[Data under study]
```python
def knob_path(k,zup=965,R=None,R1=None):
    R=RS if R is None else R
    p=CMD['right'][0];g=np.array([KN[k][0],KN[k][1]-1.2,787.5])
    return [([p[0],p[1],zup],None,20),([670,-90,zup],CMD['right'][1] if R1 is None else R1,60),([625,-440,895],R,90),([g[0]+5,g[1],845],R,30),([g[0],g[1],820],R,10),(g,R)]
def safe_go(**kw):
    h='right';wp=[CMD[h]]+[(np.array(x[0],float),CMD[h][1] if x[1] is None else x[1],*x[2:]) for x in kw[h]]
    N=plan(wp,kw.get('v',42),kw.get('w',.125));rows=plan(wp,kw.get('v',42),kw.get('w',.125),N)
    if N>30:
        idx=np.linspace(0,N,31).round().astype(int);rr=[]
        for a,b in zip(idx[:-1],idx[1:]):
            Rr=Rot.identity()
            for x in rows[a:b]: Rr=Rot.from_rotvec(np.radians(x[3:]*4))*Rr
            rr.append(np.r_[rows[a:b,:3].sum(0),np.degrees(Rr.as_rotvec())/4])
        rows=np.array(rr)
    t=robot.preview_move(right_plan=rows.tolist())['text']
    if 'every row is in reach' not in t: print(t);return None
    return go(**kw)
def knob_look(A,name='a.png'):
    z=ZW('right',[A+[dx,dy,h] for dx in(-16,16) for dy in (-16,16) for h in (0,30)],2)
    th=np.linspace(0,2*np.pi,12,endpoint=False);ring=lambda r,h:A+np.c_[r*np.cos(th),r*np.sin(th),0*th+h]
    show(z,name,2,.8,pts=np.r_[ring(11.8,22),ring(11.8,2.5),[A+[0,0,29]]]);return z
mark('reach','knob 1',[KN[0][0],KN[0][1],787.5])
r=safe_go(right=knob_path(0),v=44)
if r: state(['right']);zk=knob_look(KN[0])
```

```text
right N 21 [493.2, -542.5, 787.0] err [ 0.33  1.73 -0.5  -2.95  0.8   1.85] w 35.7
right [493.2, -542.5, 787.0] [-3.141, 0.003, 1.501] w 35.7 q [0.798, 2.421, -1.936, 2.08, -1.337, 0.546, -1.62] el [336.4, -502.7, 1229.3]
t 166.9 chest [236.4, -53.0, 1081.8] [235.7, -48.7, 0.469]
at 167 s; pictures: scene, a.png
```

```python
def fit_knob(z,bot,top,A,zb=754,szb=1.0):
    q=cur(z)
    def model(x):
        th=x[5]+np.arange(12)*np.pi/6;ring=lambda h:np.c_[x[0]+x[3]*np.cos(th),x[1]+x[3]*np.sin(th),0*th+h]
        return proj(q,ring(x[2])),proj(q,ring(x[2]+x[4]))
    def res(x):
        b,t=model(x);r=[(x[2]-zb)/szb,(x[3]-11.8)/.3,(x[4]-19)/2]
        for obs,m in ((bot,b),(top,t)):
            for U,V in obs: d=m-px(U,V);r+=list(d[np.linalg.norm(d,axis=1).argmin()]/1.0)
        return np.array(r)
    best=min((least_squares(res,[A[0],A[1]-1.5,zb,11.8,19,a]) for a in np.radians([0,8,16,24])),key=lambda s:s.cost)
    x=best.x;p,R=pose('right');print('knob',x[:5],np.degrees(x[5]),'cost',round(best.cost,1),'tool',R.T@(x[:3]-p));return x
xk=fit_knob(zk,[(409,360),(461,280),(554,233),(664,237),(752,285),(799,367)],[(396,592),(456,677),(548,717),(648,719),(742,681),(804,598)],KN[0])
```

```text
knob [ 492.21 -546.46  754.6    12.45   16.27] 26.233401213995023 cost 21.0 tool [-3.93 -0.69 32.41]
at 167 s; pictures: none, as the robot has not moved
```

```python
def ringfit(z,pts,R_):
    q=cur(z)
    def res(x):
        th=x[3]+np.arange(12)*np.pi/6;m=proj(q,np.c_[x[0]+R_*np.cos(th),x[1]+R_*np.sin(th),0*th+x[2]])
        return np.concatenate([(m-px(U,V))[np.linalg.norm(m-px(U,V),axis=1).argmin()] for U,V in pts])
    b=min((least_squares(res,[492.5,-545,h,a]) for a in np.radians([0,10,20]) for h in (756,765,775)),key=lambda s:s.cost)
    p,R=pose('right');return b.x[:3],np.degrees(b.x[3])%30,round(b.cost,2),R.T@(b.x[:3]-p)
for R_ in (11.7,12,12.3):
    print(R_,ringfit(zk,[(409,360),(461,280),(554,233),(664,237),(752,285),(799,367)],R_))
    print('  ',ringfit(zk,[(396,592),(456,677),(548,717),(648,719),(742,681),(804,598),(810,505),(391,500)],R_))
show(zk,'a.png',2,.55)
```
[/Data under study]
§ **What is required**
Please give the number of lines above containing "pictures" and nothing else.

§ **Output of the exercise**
2